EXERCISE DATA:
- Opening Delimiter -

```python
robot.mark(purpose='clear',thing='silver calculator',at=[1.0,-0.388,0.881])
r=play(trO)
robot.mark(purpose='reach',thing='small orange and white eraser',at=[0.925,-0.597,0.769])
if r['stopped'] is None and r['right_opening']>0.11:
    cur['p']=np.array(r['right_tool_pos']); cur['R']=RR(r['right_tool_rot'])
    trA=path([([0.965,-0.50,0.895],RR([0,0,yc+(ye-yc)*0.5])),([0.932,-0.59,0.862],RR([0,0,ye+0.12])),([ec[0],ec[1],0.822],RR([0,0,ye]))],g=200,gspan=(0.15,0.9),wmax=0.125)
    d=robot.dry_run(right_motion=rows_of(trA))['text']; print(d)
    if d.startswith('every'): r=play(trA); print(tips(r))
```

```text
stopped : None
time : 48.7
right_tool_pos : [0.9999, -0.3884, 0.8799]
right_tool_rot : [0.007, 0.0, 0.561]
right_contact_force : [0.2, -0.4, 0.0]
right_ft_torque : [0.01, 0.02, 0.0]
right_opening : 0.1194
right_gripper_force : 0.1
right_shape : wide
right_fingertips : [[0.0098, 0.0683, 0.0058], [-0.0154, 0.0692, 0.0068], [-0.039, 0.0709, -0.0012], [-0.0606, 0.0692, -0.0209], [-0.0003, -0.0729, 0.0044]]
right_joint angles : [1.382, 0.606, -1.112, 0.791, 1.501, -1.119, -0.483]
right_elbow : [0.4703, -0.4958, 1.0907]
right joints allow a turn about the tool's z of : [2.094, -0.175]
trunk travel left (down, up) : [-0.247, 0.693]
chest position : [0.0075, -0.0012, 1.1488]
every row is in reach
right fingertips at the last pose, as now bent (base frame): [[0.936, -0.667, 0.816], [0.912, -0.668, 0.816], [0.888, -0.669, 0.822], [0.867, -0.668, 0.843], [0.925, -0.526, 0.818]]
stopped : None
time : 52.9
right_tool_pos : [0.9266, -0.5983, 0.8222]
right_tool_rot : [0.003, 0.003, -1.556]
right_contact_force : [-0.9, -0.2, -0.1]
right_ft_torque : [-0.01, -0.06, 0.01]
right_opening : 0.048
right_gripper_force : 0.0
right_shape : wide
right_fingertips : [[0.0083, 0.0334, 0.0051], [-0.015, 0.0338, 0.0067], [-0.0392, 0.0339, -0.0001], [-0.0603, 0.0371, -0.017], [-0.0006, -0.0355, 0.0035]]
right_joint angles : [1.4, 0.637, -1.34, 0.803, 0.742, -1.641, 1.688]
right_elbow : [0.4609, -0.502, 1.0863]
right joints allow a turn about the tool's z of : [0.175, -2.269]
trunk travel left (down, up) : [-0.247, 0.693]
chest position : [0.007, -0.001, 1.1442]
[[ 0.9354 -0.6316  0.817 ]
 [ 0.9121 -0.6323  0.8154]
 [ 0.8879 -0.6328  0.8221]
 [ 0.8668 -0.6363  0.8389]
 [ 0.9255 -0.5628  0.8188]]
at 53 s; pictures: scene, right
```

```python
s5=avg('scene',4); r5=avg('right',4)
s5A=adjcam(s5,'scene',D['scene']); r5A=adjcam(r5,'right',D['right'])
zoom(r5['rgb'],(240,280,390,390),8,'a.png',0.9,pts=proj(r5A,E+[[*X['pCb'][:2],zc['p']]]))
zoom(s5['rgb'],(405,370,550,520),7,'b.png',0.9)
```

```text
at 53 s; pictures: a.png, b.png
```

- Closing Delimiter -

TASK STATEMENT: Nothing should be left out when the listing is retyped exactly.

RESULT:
```python
robot.mark(purpose='clear',thing='silver calculator',at=[1.0,-0.388,0.881])
r=play(trO)
robot.mark(purpose='reach',thing='small orange and white eraser',at=[0.925,-0.597,0.769])
if r['stopped'] is None and r['right_opening']>0.11:
    cur['p']=np.array(r['right_tool_pos']); cur['R']=RR(r['right_tool_rot'])
    trA=path([([0.965,-0.50,0.895],RR([0,0,yc+(ye-yc)*0.5])),([0.932,-0.59,0.862],RR([0,0,ye+0.12])),([ec[0],ec[1],0.822],RR([0,0,ye]))],g=200,gspan=(0.15,0.9),wmax=0.125)
    d=robot.dry_run(right_motion=rows_of(trA))['text']; print(d)
    if d.startswith('every'): r=play(trA); print(tips(r))
```

```text
stopped : None
time : 48.7
right_tool_pos : [0.9999, -0.3884, 0.8799]
right_tool_rot : [0.007, 0.0, 0.561]
right_contact_force : [0.2, -0.4, 0.0]
right_ft_torque : [0.01, 0.02, 0.0]
right_opening : 0.1194
right_gripper_force : 0.1
right_shape : wide
right_fingertips : [[0.0098, 0.0683, 0.0058], [-0.0154, 0.0692, 0.0068], [-0.039, 0.0709, -0.0012], [-0.0606, 0.0692, -0.0209], [-0.0003, -0.0729, 0.0044]]
right_joint angles : [1.382, 0.606, -1.112, 0.791, 1.501, -1.119, -0.483]
right_elbow : [0.4703, -0.4958, 1.0907]
right joints allow a turn about the tool's z of : [2.094, -0.175]
trunk travel left (down, up) : [-0.247, 0.693]
chest position : [0.0075, -0.0012, 1.1488]
every row is in reach
right fingertips at the last pose, as now bent (base frame): [[0.936, -0.667, 0.816], [0.912, -0.668, 0.816], [0.888, -0.669, 0.822], [0.867, -0.668, 0.843], [0.925, -0.526, 0.818]]
stopped : None
time : 52.9
right_tool_pos : [0.9266, -0.5983, 0.8222]
right_tool_rot : [0.003, 0.003, -1.556]
right_contact_force : [-0.9, -0.2, -0.1]
right_ft_torque : [-0.01, -0.06, 0.01]
right_opening : 0.048
right_gripper_force : 0.0
right_shape : wide
right_fingertips : [[0.0083, 0.0334, 0.0051], [-0.015, 0.0338, 0.0067], [-0.0392, 0.0339, -0.0001], [-0.0603, 0.0371, -0.017], [-0.0006, -0.0355, 0.0035]]
right_joint angles : [1.4, 0.637, -1.34, 0.803, 0.742, -1.641, 1.688]
right_elbow : [0.4609, -0.502, 1.0863]
right joints allow a turn about the tool's z of : [0.175, -2.269]
trunk travel left (down, up) : [-0.247, 0.693]
chest position : [0.007, -0.001, 1.1442]
[[ 0.9354 -0.6316  0.817 ]
 [ 0.9121 -0.6323  0.8154]
 [ 0.8879 -0.6328  0.8221]
 [ 0.8668 -0.6363  0.8389]
 [ 0.9255 -0.5628  0.8188]]
at 53 s; pictures: scene, right
```

```python
s5=avg('scene',4); r5=avg('right',4)
s5A=adjcam(s5,'scene',D['scene']); r5A=adjcam(r5,'right',D['right'])
zoom(r5['rgb'],(240,280,390,390),8,'a.png',0.9,pts=proj(r5A,E+[[*X['pCb'][:2],zc['p']]]))
zoom(s5['rgb'],(405,370,550,520),7,'b.png',0.9)
```

```text
at 53 s; pictures: a.png, b.png
```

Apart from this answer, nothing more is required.